Although Intel, with upper lip firmly stiff, has said that it’s not worried about ARM-based processors invading its long-held territory, ARM’s Bruce also said that “You will see the A15 deployed in a number of platforms, including smartphones, tablets, portable computing devices, printers and even servers.”
That reference to servers, comes with a caveat. Earlier this year, ARM CEO Warren East told the IDG New Service, referring to the ARM-for-servers future: “What I’ve been telling people is that the project’s on track, but please don’t expect ARM servers to move the dial before 2014. There’s a whole software ecosystem that exists around servers, it’s not in place for ARM yet and that has to be developed as well.”
Still, Intel is caught between a rock and a hard place.

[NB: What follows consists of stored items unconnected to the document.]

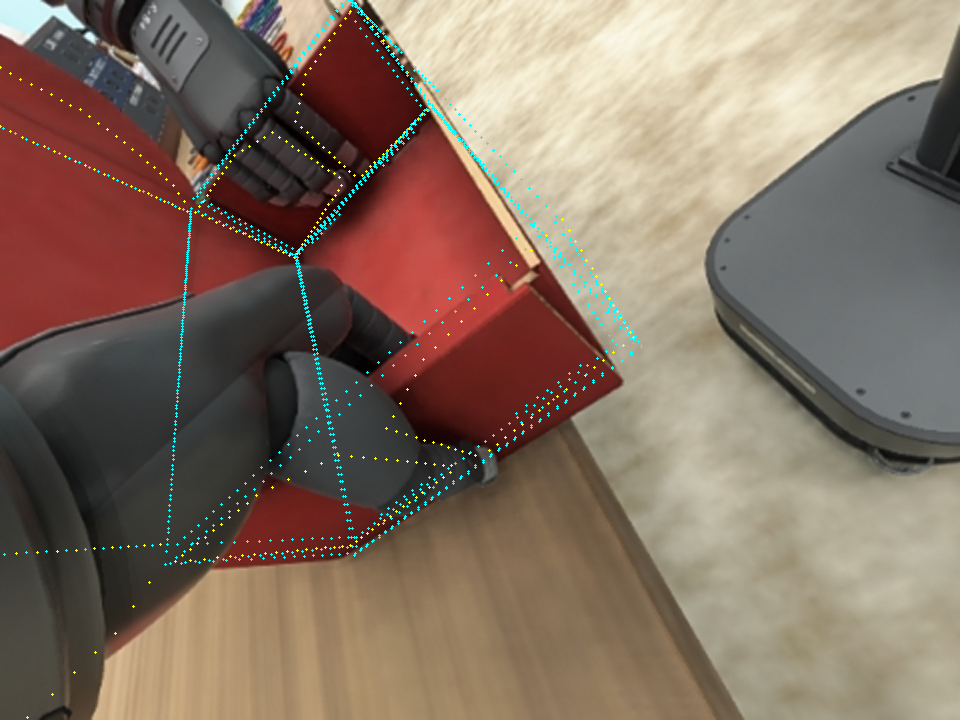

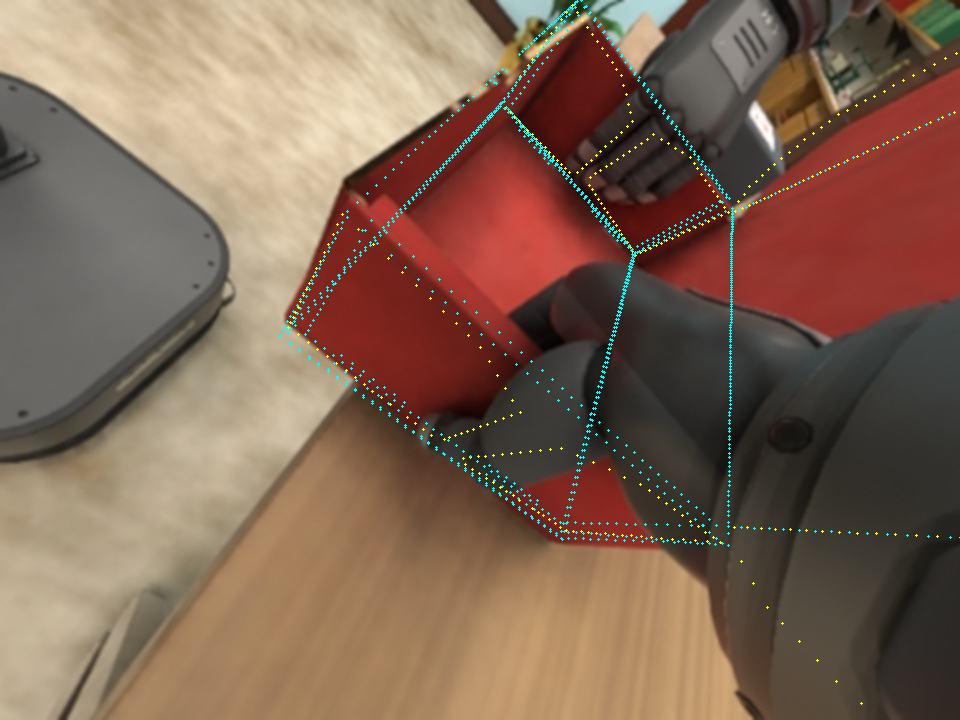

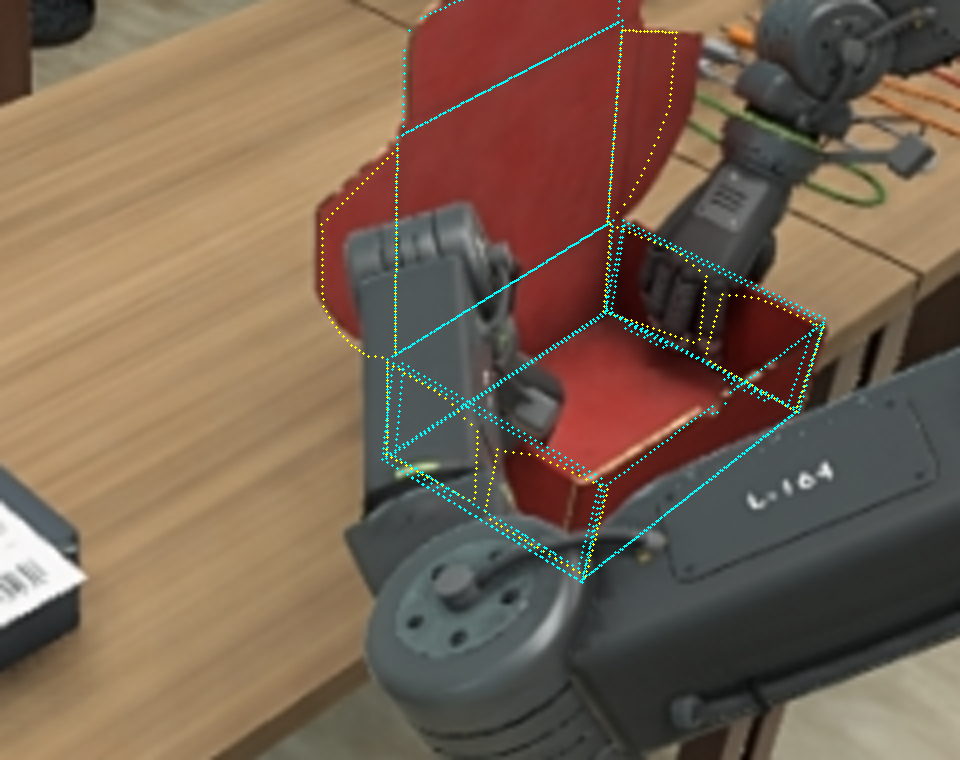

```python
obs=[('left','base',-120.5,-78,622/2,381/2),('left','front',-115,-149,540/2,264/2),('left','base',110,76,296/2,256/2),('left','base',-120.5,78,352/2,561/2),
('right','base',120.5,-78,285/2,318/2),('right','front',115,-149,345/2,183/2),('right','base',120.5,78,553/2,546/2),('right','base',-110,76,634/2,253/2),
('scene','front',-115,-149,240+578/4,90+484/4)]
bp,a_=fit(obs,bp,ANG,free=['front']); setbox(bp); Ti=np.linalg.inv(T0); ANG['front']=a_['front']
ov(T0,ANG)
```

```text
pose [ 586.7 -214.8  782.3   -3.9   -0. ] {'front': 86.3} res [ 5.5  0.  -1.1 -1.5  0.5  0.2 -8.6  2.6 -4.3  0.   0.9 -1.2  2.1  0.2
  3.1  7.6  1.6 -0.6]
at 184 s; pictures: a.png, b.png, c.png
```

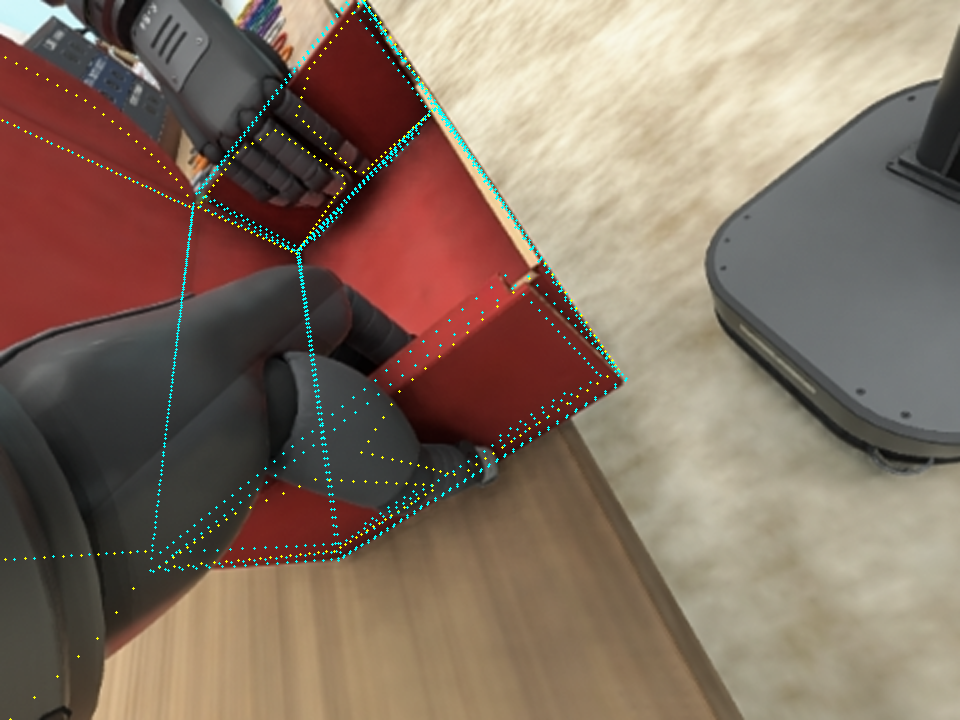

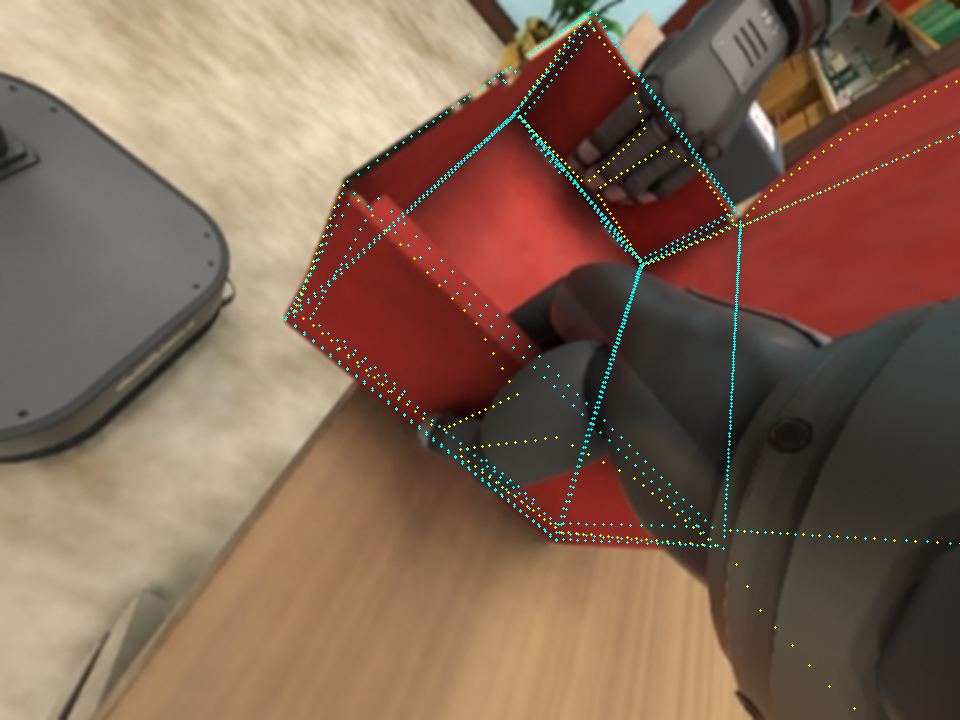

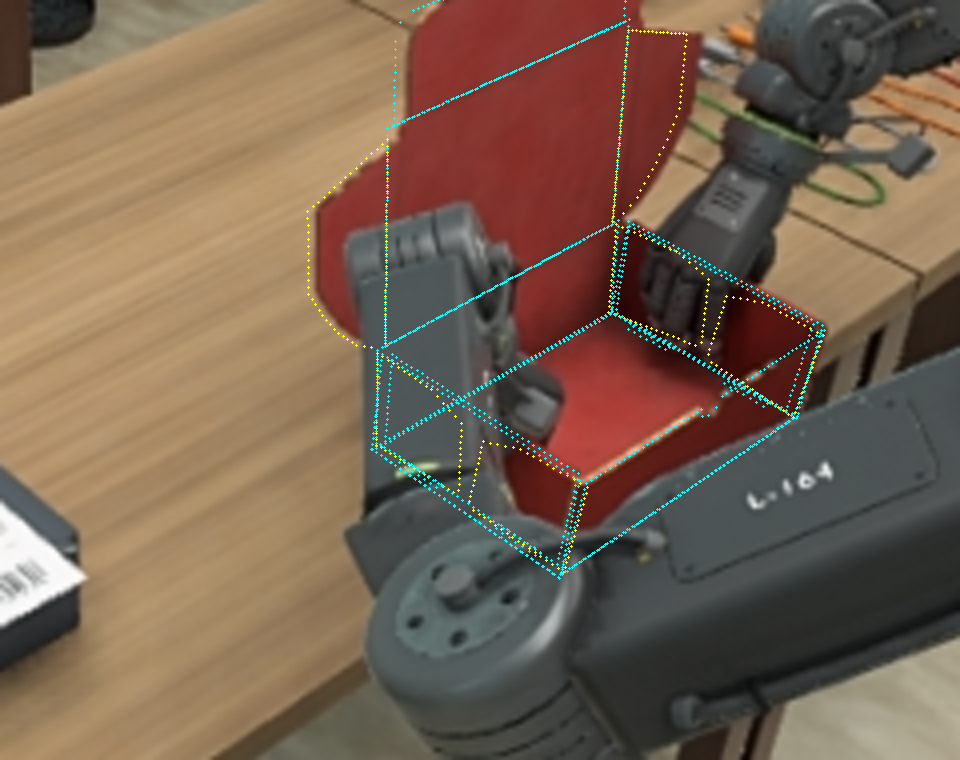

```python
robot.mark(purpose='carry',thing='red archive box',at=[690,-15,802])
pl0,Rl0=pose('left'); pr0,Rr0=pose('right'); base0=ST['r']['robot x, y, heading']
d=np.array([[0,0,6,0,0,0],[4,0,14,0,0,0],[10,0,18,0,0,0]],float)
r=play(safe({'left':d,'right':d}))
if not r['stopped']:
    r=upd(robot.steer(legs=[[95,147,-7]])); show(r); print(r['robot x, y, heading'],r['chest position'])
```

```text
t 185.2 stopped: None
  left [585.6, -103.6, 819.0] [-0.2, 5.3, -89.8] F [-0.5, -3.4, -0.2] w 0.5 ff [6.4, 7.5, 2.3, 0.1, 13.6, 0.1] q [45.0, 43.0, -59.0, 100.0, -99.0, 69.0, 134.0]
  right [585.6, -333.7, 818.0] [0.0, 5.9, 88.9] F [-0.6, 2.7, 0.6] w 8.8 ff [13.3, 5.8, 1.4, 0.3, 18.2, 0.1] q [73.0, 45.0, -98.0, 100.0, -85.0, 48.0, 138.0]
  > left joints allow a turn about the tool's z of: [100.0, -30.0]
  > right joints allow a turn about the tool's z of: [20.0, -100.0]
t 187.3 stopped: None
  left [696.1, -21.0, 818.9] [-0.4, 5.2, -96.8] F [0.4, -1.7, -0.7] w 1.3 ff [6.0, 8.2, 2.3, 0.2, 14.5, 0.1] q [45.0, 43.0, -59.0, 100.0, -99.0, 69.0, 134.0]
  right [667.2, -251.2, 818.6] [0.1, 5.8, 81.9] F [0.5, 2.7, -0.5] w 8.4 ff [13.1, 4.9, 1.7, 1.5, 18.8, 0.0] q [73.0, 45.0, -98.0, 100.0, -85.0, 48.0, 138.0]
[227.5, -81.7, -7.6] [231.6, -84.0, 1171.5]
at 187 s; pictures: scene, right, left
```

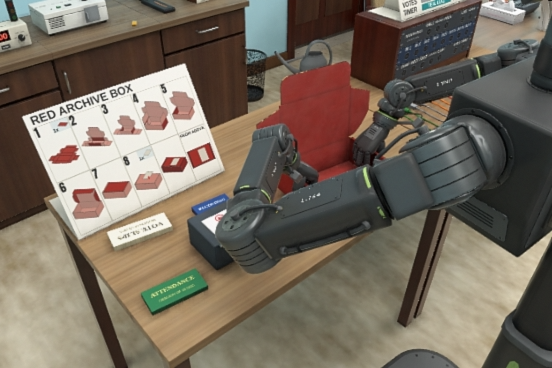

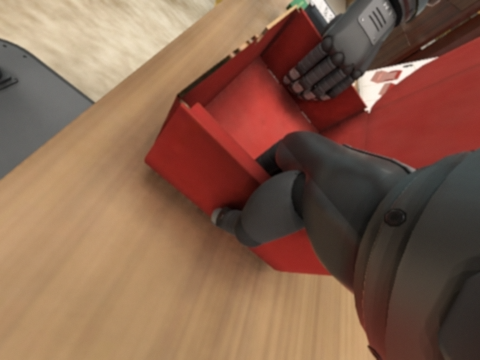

Although its Medfield processor is sure to be a measurable improvement over its current Oak Trail tablet platform, the Cortex-A15 clearly shows that ARM is not standing still.
On the high end – whether you identify the server market as either the rock or the hard place – Bruce told TG Daily: “The entire industry is now realizing you can’t just keep on sucking power, whether from an environmentally green or purely financial perspective. And that is why we are working with partners to integrate the A15 into server designs.”
Although Bruce said that x86 servers aren’t going away anytime soon, “For the most part, the 32-bit A15 (with 40-bit physical addressing) is more than sufficient for standard tasks such as serving web-pages or content hosting.”
Intel, however, isn’t standing still, either. By 2014 it should be well into its 22-nanometer era, and preparing for its move to 14nm – two developments that will further enhance its chips’ power/performance ratios. ®
This article originally appeared in The Register.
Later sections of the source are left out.